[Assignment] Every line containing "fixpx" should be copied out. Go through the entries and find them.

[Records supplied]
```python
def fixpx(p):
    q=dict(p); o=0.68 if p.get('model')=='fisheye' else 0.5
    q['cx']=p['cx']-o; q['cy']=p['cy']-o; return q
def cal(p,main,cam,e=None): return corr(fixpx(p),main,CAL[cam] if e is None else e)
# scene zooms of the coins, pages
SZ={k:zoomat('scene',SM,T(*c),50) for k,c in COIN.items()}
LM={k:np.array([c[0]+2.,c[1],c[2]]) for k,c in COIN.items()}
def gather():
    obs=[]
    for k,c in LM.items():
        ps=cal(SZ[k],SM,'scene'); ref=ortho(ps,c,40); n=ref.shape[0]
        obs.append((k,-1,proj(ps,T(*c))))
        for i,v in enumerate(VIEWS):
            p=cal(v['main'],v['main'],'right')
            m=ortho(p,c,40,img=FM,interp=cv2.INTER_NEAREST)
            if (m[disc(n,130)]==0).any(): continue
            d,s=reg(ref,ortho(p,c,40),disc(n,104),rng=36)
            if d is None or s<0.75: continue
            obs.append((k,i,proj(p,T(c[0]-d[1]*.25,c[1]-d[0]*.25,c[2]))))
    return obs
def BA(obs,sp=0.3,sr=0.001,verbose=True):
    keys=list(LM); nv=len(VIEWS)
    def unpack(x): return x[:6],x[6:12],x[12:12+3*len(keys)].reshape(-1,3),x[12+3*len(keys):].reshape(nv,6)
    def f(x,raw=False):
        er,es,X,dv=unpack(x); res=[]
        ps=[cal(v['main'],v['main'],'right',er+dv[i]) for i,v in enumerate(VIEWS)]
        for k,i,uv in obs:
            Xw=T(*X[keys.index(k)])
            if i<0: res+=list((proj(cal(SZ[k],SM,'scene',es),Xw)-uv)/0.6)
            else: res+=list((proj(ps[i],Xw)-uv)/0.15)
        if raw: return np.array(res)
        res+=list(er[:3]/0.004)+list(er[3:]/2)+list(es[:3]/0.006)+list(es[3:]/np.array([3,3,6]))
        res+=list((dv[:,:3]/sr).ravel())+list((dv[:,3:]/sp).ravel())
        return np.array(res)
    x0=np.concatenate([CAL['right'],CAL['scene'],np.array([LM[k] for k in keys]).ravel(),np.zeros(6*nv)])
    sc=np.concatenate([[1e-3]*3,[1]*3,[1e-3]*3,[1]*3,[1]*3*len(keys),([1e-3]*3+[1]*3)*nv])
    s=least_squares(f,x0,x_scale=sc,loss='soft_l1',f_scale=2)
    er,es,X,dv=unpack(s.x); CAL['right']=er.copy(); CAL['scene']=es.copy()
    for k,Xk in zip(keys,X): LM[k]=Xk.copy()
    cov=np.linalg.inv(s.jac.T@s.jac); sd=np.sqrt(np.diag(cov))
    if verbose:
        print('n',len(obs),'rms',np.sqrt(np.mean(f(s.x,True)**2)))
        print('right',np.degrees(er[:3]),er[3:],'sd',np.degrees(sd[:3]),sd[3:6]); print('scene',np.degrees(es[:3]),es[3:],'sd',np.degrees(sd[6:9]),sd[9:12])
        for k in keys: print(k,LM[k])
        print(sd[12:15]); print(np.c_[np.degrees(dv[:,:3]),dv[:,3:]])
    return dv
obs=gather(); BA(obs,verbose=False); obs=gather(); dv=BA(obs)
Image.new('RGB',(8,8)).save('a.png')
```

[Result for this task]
def fixpx(p):
def cal(p,main,cam,e=None): return corr(fixpx(p),main,CAL[cam] if e is None else e)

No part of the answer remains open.